Quant à la transposition sur scène des 15 chansons que renferme l’opus Portraits de famine, Philippe Brach affirme qu’il n’a pas éprouvé une grande difficulté à passer d’un univers à l’autre. « Pour l’enregistrement de l’album, je n’ai pas pensé au show du tout. Je savais qu’on serait probablement quatre musiciens en spectacle. J’ai assumé rapidement qu’on ferait une version plus garage et électrique en salle. On n’essayera pas de mettre plein de couches. Je n’aime pas non plus les séquenceurs. Donc, on va faire tout ce qu’on peut [...] Entre les chansons, je jase pas mal. Je présente les tounes. Je dis beaucoup de marde aussi (rires). C’est ce qui rend le show unique, je trouve. Ça fait 14 ans que je fais de l’improvisation théâtrale. J’ai assez confiance, mais j’ai des canevas quand je ne sais pas trop où aller… »

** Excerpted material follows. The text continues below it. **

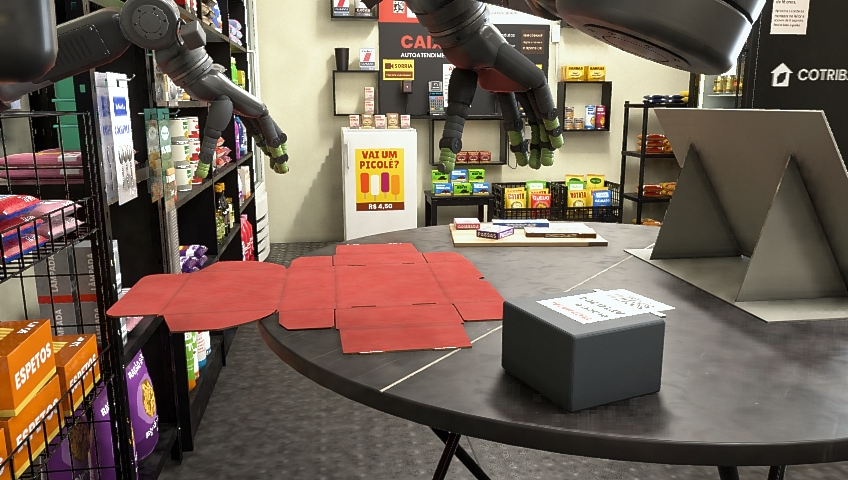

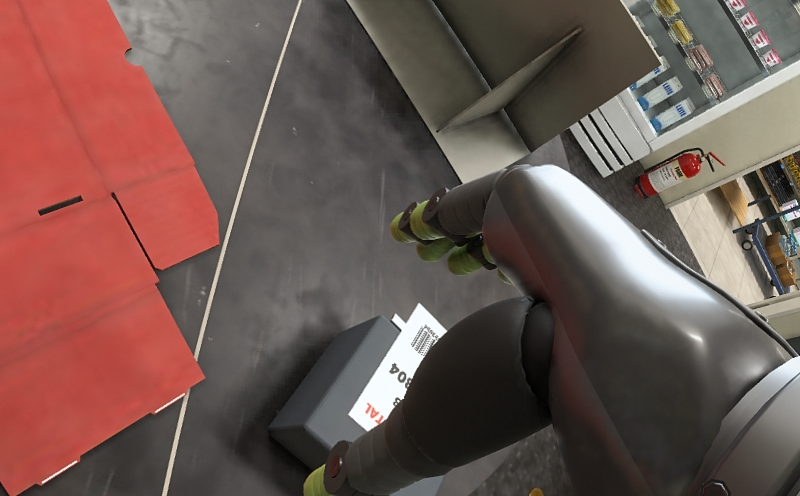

Questionné au sujet des personnages qu’il a incarnés au fil du temps (il faut voir la vidéo promotionnelle impliquant l’acteur Guy Richer dans le rôle de l’animateur d’une émission télé dédiée à la musique), Brach admet qu’il a pu sembler s’éparpiller depuis ses débuts : « C’est un peu what the fuck, j’avoue. J’aime l’idée de partir sur des chires. J’adore provoquer des moments de malaise. Parfois, ça va trop loin. Anyway, les personnages, c’est fini. Ce buzz est allé au boutte du boutte. Je suis passé à autre chose. Je vais probablement être costumé sur la scène pour le nouveau show, mais autrement…»

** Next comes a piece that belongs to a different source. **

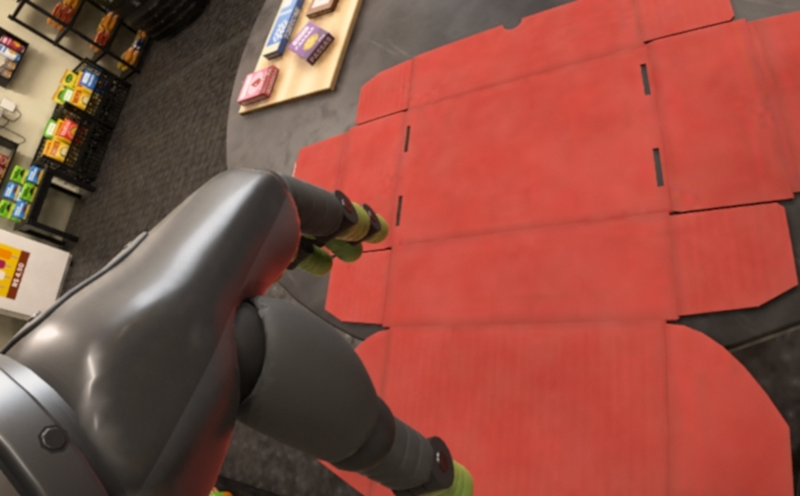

Ce nouveau show, dans lequel seront présentées ses plus récentes chansons, a été présenté pour une première fois au café culturel La Chasse-galerie de Lavaltrie, le 6 novembre. Après Saint-Jérôme, Philippe Brach fera sa rentrée montréalaise, le 19 novembre, au National.

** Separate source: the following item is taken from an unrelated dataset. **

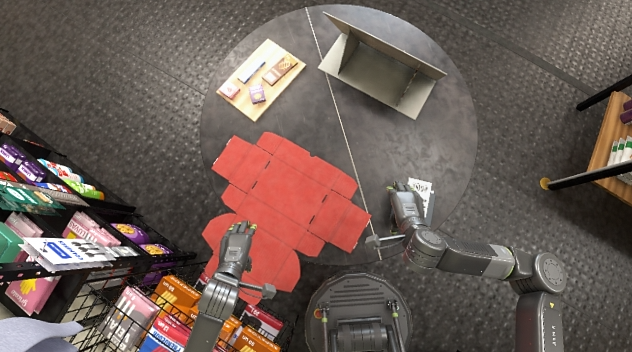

« C’est assez fucké de faire la rentrée en ayant seulement fait quatre spectacles, commente-t-il. En même temps, c’est un gros trip. En plus du band habituel, on va faire le show montréalais avec les cordes (musiciens impliqués sur l’enregistrement de l’album). On va être pratiquement dix musiciens (Philippe Brach et Guillaume Bourque aux guitares, Pierre-Olivier Gagnon à la basse, David Couture à la batterie, Gabriel Desjardins au piano ainsi que le Quatuor Orphée aux violons) sur scène. C’est le spectacle qui sera le plus proche de l’album, ajoute-t-il. À moins que l’on fasse un show cet été aux FrancoFolies, dit-il un sourire en coin. J’aurais aimé faire la même chose à Québec, mais ce n’est pas possible. Ça coûte trop cher. »

Peu importe, le chanteur - qui a offert environ 80 spectacles au cours des deux dernières années - se retrouve avec pratiquement autant de dates confirmées pour les mois à venir. On peut aisément affirmer qu’il dépassera la centaine de concert pour sa nouvelle tournée. Il n’y a pas à en douter, 2015 est une année folle pour Philippe Brach.

Philippe Brach - en rentrée montréalaise au National, jeudi le 19 novembre.